09 August 2018

Latest Project; New Tools

two round planes
My most recent project left me with a dilemma. I've been using three sources for this reproduction effort, which I shall write fully about anon. The piece is full of interesting details, each with its merits and relevance. In particular is a crown molding detail that required me to consider purchasing new tools to adequately complete it or to get by just using card scrapers. Since I am in China, I must abide by the market limitations in choosing what I can reasonably obtain.
Mujinggfang is a woodworking tool company that I have written about and critiqued previously so this essay follows in that vein. I was able to buy these planes readily from Taobao, guessing at what sizes might suit my needs to create the cove of the lower section of the molding. The planes are marked as veining planes, which likely accords to their intended uses in Chinese woodworking, which I cannot comment on because I have never seen anybody using these planes in China. As such they don't conform in terms of geometry with European style hollows and rounds.
Not quite circular but roundish
I bought 6mm and 10mm models, thinking that I could makedo within this range. I knew that I could rough in the contours by ripping on a tablesaw but that refining the profiles with only a card scraper would be too tedious.
After receiving the planes, I set about to sharpen them. I found that the blades can do with an upgrade. It's not clear why there is a slight taper along the length but this isn't even the main problem. The blade appears to be stamped out of a rather soft steelish metal. I noticed while lapping the back of one that the length appeared warped; so with finger pressure, I merely pressed it flat enough to continue. Yeah.

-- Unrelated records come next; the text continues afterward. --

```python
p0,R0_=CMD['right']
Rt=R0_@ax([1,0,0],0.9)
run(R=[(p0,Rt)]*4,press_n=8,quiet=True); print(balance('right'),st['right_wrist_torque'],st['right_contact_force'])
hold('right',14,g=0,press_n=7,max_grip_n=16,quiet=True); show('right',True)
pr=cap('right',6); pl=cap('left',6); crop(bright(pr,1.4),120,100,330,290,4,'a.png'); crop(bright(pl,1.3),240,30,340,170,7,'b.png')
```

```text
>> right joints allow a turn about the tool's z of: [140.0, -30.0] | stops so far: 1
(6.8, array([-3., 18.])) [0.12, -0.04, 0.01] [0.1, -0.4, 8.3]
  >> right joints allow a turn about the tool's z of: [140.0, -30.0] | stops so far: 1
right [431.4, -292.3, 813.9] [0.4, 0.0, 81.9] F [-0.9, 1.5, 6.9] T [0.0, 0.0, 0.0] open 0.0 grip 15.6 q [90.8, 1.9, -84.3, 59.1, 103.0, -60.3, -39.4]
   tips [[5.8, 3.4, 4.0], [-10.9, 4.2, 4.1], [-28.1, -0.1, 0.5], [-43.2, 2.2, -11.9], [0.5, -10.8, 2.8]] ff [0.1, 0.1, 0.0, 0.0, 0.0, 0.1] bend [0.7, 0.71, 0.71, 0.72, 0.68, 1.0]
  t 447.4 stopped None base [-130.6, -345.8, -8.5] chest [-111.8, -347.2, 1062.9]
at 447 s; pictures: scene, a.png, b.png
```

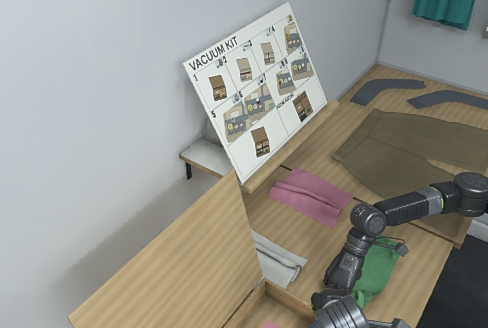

The bed angle is at about 45 degrees but that is about the only overlapping feature. This is not a side escapement so keeping the throat clear is markedly more difficult, As can be seen with the above wedge, it doesn't have a flat bottom. I don't know whether I have a faulty model or this is how it is supposed to look.
Roughed out cove and astragal
Adjusting this plane is also very challenging. Since the plane has such little mass, the blade cannot be tapped back with a hammer. The small chamfered head of the wedge makes tapping it forward and retracting it also a challenge. I managed to shape the cove section of the molding. Upon reflection, these veining planes are likely intended for making fluting on furniture elements. They were difficult enough to use in SYP so I am mystified as to how Chinese furnituremakers, who routinely use tropical hardwoods, manage to use these same planes effectively.

The completed molding profile
I don't have many complaints about the results. I was in a bind and these planes helped me out. And so I present a sample as a teaser for those who follow as to what the ongoing project is. I shall be writing more fully about it and offer a critique of its significance.